Updated June 11, 2006

Family History - Harry H. Miller, Homesteader and Merchant
Minnie V. Miller, Homesteader and Teacher

Harry H. & Minnie V. Miller - wedding portraits, September 8, 1909
Wedding portraits - September 8, 1909

Harry H. Miller arrived in Ambrose in 1905 at the age of 22.  Harry, along with an older brother Dave, and their father Archibald started the firm known as A. Miller & Sons. Their store offered hardware, farm implements, harnesses, and other items for a growing rural community.  The business flourished, and in 1907 they erected the A. Miller & Sons store, a two-story brick building that once stood proudly on the corner of Main Street and Third Avenue.

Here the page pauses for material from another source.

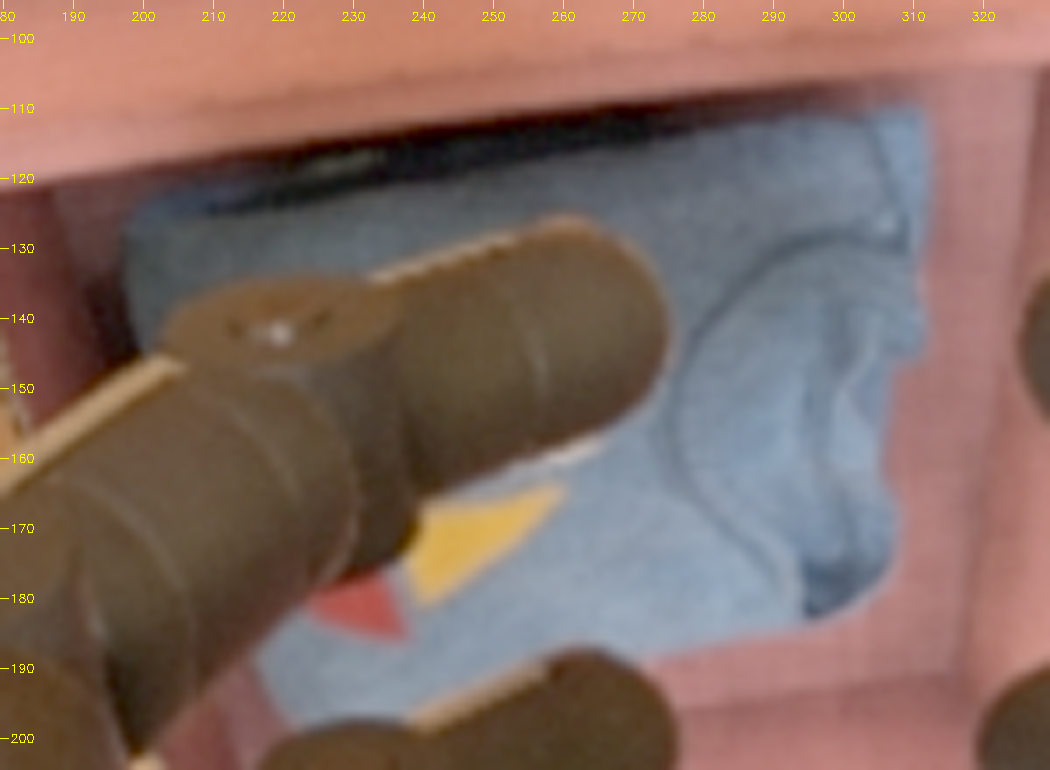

A. Miller & Sons Store - 1907
1908 photo showing the original store to the left of the new brick structure.
The undertaking operation was moved to the smaller building after the new store opened.

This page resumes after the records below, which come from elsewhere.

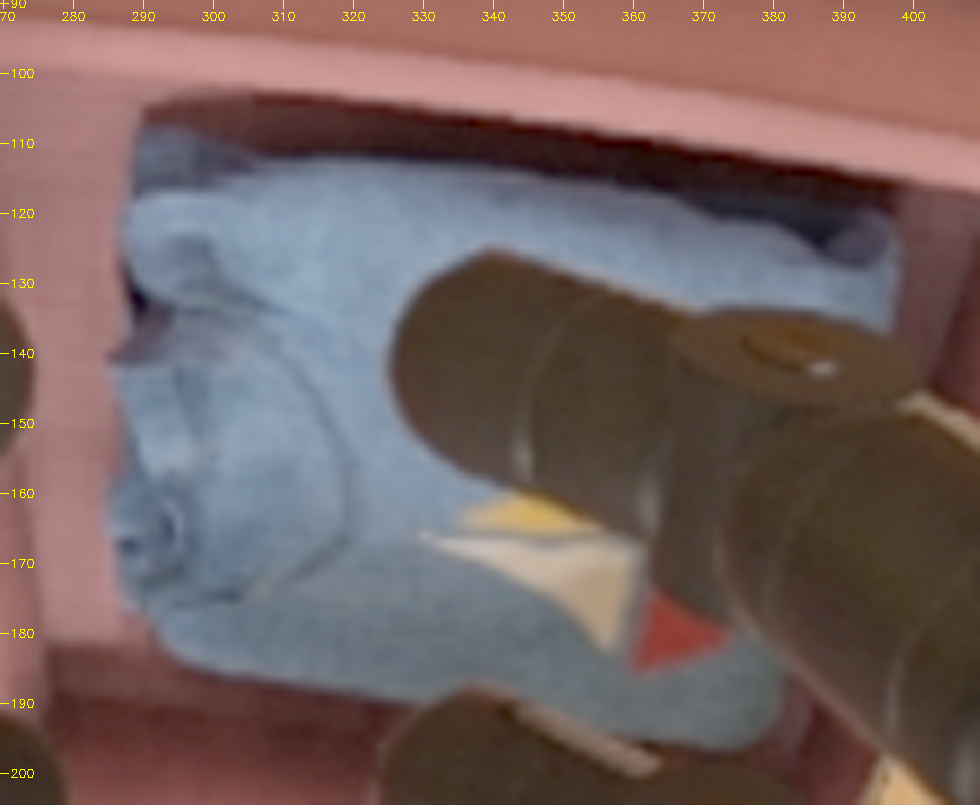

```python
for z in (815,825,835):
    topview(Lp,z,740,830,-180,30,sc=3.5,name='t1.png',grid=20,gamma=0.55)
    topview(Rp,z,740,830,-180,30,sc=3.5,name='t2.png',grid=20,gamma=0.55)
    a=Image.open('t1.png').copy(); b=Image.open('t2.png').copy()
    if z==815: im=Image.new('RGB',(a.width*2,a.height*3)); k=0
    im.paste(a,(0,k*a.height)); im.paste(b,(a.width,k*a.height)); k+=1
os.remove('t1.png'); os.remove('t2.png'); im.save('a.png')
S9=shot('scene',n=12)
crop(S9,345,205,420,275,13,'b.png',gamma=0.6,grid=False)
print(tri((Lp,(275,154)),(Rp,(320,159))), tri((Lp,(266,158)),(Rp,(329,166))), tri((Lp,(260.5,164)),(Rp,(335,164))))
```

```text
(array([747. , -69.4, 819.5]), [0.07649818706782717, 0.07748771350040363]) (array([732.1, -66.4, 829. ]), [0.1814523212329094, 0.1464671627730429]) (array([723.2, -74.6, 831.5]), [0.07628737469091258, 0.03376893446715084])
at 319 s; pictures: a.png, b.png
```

It was also in 1907 that Miss Minnie V. Anderson arrived in Ambrose to prove up her homestead on the SW quarter of section 20 in Clinton Township T162N-R101W.  She was armed with a letter of introduction to Mr. James M. Miller from Mr. William J. Gerding who was soon to become her brother-in-law.  Will, who knew Jim from when they farmed in Portal, was engaged to Minnie's sister Emma. Minnie also had an order for lumber for her "homestead shack" which had been made out in Portal.

When she arrived at the A. Miller & Sons store, Jim Miller, recently married to Mattie Burreson, decided it would be much better to turn this maiden homesteader over to his younger, single brother. So, as it turned out, it was Harry who escorted Miss Anderson to the lumberyard to order her lumber from Mr. Andrew Almos. And then, since the Millers had every available carpenter busy building their new store, Mr. A. Miller loaned her one of them, a Mr. Anholt, for the few days that it would take to get her 12 x 12 shack built.

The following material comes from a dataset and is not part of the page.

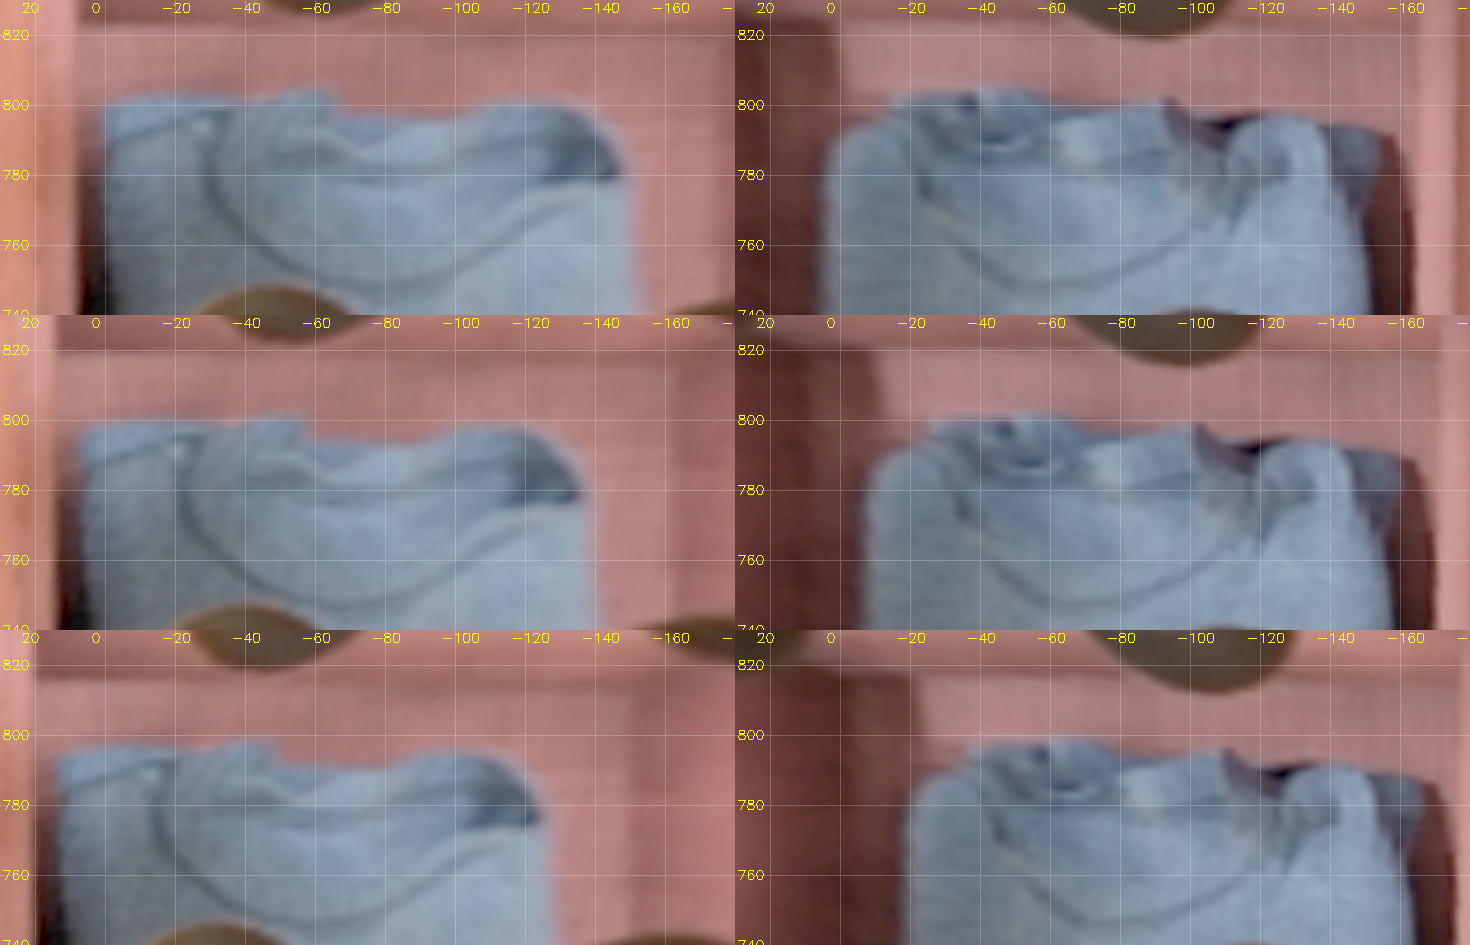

As soon as her home was completed and she got moved in, some older homesteaders with families learned that she had been a teacher before she had embarked on this new adventure, and asked if she could teach their children. The biggest problem was that there was no school, so she had to teach in an abandoned homestead shack. This was agreed to, on the condition that the building had no bugs.

Thus, the first school in Clinton Township began.  But it did not last long as the friendly little creatures started appearing from behind the blue paper lining.  The newly formed school board then asked Miss Anderson if she would teach in her own shack, and she agreed.  Her bed and table were hinged to swing up onto the walls, and a table and two benches were built for the students.  These they brought in each morning and took out again each afternoon.  There were 11 children in all eight grades!

By the next year a new school house had been built, and Miss Anderson and her pupils moved in.  After that year Miss Anderson gave up her teaching career.  The young Harry Miller had been courting the school marm, and in 1909 offered her what seemed like a better job than teaching.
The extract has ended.